From Fulton Street to the Brooklyn Bridge on South Street, under the highway and to the edge of the river, stream stalls on stalls of red snapper, of endless sacks of scallops and scallop-shaped dogfish, of dried slabs of cod in soldierly rows, of silver threads of smelt glittering in gilt cans, of ice nests holding mounds of shrimp and a strayed starfish or two. 

Weathered men in high boots and heavy sweaters weigh out heaps of fish in suspended 100-pound scoop scales.  Two men drag and carry a grouper twice their size, its face still set in the common fish expression of blustering anger.  A row of cod, each in its own basket, stands head down with tail fins spread up and out, like precision drivers in a water ballet.
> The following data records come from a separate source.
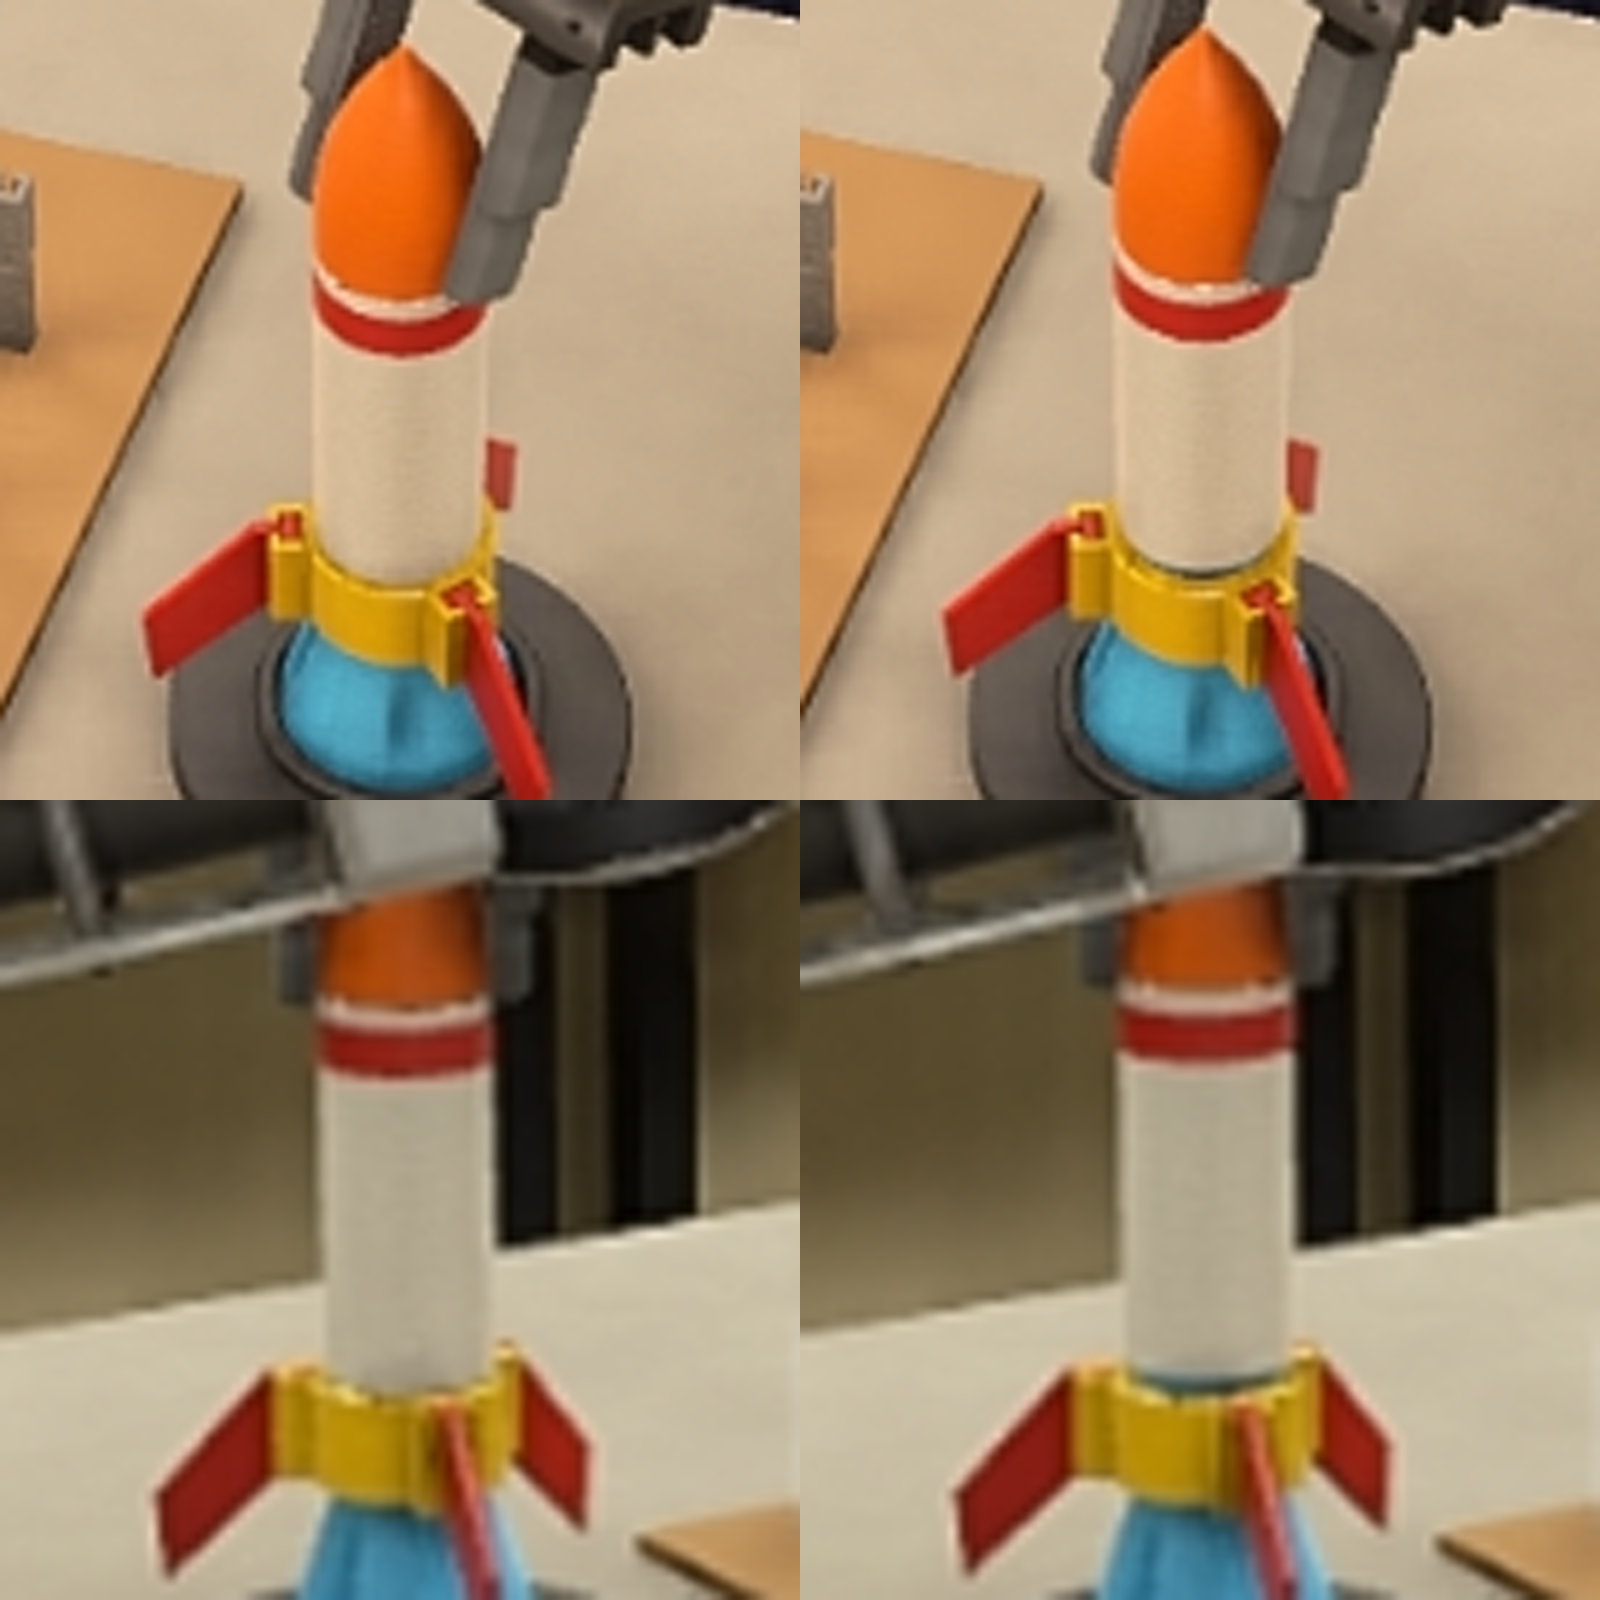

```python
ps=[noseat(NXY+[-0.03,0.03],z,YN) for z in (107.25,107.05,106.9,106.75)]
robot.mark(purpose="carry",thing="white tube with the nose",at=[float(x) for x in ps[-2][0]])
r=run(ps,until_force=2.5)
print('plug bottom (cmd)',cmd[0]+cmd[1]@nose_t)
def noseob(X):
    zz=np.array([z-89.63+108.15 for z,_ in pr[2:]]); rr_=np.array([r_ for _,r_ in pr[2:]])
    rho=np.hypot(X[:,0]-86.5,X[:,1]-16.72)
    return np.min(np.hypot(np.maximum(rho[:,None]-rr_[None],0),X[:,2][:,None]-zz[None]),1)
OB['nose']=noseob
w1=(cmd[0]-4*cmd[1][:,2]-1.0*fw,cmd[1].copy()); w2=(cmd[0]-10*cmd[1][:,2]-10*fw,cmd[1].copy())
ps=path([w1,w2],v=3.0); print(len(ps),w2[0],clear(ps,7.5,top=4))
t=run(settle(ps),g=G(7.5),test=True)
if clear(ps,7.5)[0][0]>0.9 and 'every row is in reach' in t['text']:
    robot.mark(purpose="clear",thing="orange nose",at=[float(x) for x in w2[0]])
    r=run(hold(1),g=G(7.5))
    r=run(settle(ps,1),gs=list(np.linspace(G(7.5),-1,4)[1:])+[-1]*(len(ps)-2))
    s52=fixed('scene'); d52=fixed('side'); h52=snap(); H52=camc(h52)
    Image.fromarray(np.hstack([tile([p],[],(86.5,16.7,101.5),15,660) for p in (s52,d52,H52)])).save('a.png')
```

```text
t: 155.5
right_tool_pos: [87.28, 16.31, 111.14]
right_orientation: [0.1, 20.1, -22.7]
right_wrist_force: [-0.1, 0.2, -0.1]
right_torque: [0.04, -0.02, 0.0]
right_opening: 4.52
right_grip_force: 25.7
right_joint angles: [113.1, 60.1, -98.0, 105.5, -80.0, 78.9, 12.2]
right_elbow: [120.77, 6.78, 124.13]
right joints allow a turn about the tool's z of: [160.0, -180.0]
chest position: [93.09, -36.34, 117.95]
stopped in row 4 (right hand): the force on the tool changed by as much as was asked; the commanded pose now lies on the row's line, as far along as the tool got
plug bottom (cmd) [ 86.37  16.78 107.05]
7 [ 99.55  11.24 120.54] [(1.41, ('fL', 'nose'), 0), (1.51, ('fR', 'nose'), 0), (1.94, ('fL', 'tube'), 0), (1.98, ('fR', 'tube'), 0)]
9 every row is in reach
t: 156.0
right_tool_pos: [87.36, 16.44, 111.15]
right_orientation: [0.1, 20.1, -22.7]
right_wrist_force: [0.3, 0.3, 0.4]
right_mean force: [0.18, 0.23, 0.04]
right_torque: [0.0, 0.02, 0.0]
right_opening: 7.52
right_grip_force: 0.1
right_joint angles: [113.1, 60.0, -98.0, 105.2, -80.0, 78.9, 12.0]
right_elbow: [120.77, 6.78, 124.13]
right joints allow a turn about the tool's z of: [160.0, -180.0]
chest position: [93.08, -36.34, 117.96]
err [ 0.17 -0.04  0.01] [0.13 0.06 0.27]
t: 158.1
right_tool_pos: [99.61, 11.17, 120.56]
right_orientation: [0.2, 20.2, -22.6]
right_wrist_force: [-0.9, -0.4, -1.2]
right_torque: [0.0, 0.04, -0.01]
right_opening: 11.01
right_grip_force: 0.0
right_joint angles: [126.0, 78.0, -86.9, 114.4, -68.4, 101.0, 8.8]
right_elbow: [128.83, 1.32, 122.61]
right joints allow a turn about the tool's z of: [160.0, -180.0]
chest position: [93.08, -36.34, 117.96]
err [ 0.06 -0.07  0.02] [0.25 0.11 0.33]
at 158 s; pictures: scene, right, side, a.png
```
Out at the very end of the piers rest a few fishing smacks, rusty and worn, their nets hanging limp and dull. At one time, the bulk of deliveries to the market was made by boats, but they have been supplanted by trucks, and it is now the truckmen who are the tough, salty characters while the fishermen become anachronistic shadows.

For breakfast, recross the market (watch out for slashing freight-hooks and heaving swinging scales) to South Street, just before Fulton, where you will find Sloppy Louie’s. It will be full of leather-lunged drivers and merchants engulfing extraordinary breakfasts, taking full advantage of the menu’s promise: “Saute´dishes with garlic flavor no extra charge.”